The European Medicines Agency (EMA) updated the timeline for the IDMP DADI project on 24 May 2022.
But what exactly was this project about? Here is a short reminder: Its target is to replace the current electronic application form with a web-based form that uses data from the SPOR database and exports it as an application form PDF. In the initial release, planned for October 2022, the scope will, first, allow conversion of the current interactive PDF format eAF to the new web-based format. Future releases will progressively oust free-fillable data fields, replacing them with structured ones.

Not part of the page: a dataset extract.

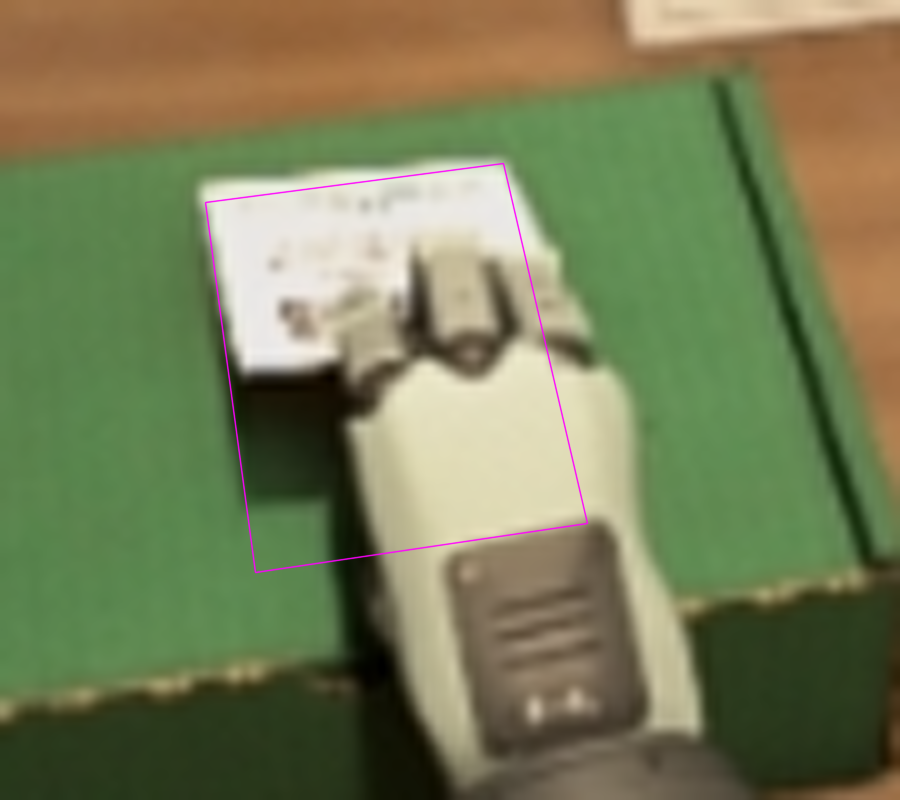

Additionally, the web forms will introduce the mandatory use of Organization Management Service (OMS) for all procedure types, an innovation for non-Centralized procedures.
The updated timeline contains the following modifications:
- The limited User Acceptance Testing (UAT) phase was prolonged to the third quarter of 2022:
- Currently, the variations form for Human Medicinal Products is undergoing closed User Acceptance Testing (UAT) with members of the DADI Subject Matter Expert Group, which is expected to conclude in August 2022. The external UAT has been rescheduled from Q2 2022 to September 2022.
- Afterward, there will be external User Acceptance Testing involving a larger group of still limited testers representing heterogeneous stakeholders. The product team has rescheduled the external UAT from Q2 2022 to September 2022. More information about the UAT organization is to be published in June.
The goal of the UAT is to guarantee the quality of the system, not to provide early access for an unlimited quantity of users.
- The data cleansing timeline has been deleted since it is not considered a precondition.
- The date for launch is still set to October 2022, and for mandatory use in April 2023, too. The target release dates, therefore, remain unmodified.